— Двадцать на тридцать футов — вот что я вам посоветую. И большой камин.
— Зачем?
— Я ведь могу снова к вам попроситься. И с приятелем.
Рольф внимательно на него посмотрел. Да, конечно… Но без упряжки волов или лошадей строить из таких больших брёвен было им не под силу. А потому пришлось ограничиться хижиной площадью двадцать на пятнадцать футов, причём двадцатифутовые бревна были очень тонкими, почти жердями. Ван Кортленд деятельно помогал в сооружении двух берёзовых рам для кроватей и постелей из бальзамической пихты. Пол по его настоянию украсили коврики из липового лыка.
Перестав питаться материнскими снадобьями, молодой адвокат вскоре заметно воспрял духом и теперь старался принимать участие во всех их заботах. Но Куонебу он по-прежнему не нравился. Злополучная попытка разжечь костёр из зелёных веток и многие другие такие же промахи сделали его в глазах индейца недостойным внимания.
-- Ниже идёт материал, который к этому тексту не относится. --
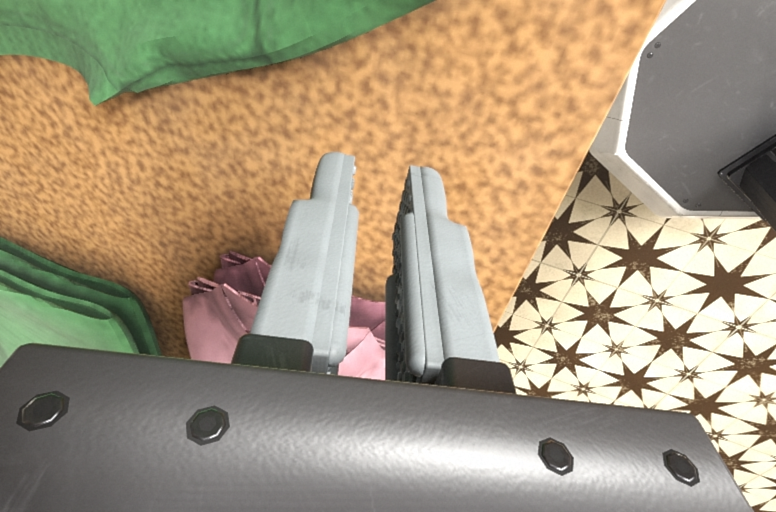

Правда, научившись добывать огонь трением, он чуть-чуть возвысился во мнении Куонеба, но затем изо дня в день начал опускаться, после чего произошло событие, которое и вовсе низвергло его в пропасть позора.
Как Ван Кортленд ни старался, ему не удавалось добыть ни единого оленя. Это портило ему настроение, и он начинал злиться на Куонеба, который никак внешне своего презрения не выражал, а только всячески избегал молодого адвоката или словно его не видел. И Ван Кортленд убеждал себя, что у него, конечно, всё получилось бы отлично, если бы Куонеб того-то не упустил, о том-то позаботился, а это сделал вовремя.
Ища выхода, Рольф спросил Куонеба, когда они остались одни:
— А нельзя как-нибудь подставить оленя под его выстрел?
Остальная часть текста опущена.